Now the fine frenzy, the fall foolishness, the football fetish, can begin again. Instead of 19 weeks of "Isn't it terrible about Jason?" we have the Redskins on our plates until Dec. 30, unless they reach the playoffs. See how quickly moods can change?
Why, on the play on which Campbell was almost hurt, he managed to heave a deep pass down the middle an instant before he was hit for a 29-yard gain to Chris Cooley. That eventually set up a seven-yard touchdown pass from Collins to Brandon Lloyd for the Redskins' only touchdown in a 12-10 loss.
Perhaps, more than any other quality, sports fans are defined by their defiant resilience. "Wait till next year" is the core of our catechism. Last night, long before the game, the big-wheel trucks bore their Redskin flags, snapping in the balmy summer evening breeze. The tailgate parties started almost as early as if this were the regular season, rather than just the home exhibition opener. Fans by the tens of thousands wore their colors, their favorite-player jerseys and their maroon-and-gold ball caps turned backward.
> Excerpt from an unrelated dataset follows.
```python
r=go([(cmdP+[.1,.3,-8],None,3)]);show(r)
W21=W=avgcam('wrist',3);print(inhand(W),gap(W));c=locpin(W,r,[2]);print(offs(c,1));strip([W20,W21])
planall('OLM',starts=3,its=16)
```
Plenty of Steelers fans also insinuated themselves into the throng of 69,322.
So another home Redskins season begins -- three weeks before an official game is even played -- with an electricity that has been felt by succeeding generations since the Redskins arrived from Boston. The tingle is always the same. This season, however, arrives with a blend of anticipation and anxiety that Washington may never have experienced. In the last half-century, the single most respected and estimable Redskin has been Gibbs.
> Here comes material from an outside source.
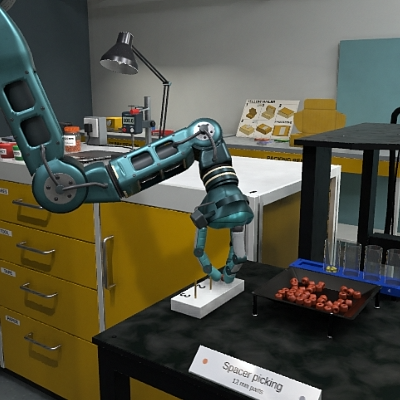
Now, in the fourth season of his return, Redskins fans have no idea what will happen next in the team's obsessively followed saga. No one predicted the 6-10, 10-6, 5-11 records since Gibbs return. Either success (he's a great coach) or failure (he's been away too long) would have seemed reasonable. But a playoff victory followed by sudden collapse, even as the team spent millions on free agents and glamour coaches, has defied every expectation.
As a result of this perverse progression, fans can imagine almost any fate for this season's team. That wide range of possibilities, from vindication for a fine man to something that tastes like undeserved embarrassment, gives this season its extra dose of adrenalin.
One player, more than any other, will determine which direction this franchise takes. He wears No. 17 and, for several minutes last night, it looked as if his left knee might be in tatters. Instead, Campbell walked away unhurt, like a NASCAR driver from a five-flip 10-car crash.
Once, when he was a young coach, Gibbs had an all-pro quarterback whose career was ended by a famous injury. Then, Gibbs had the time to replace Joe Theismann with Doug Williams and, later, Mark Rypien, and win two more Super Bowls.
Now, at 66, Gibbs is short on time. He has one more chance left to build a formidable team. Thanks to a strong knee and a little luck, he's going to take his shot with the quarterback of his choice -- Jason Campbell, a fellow who still has two legs.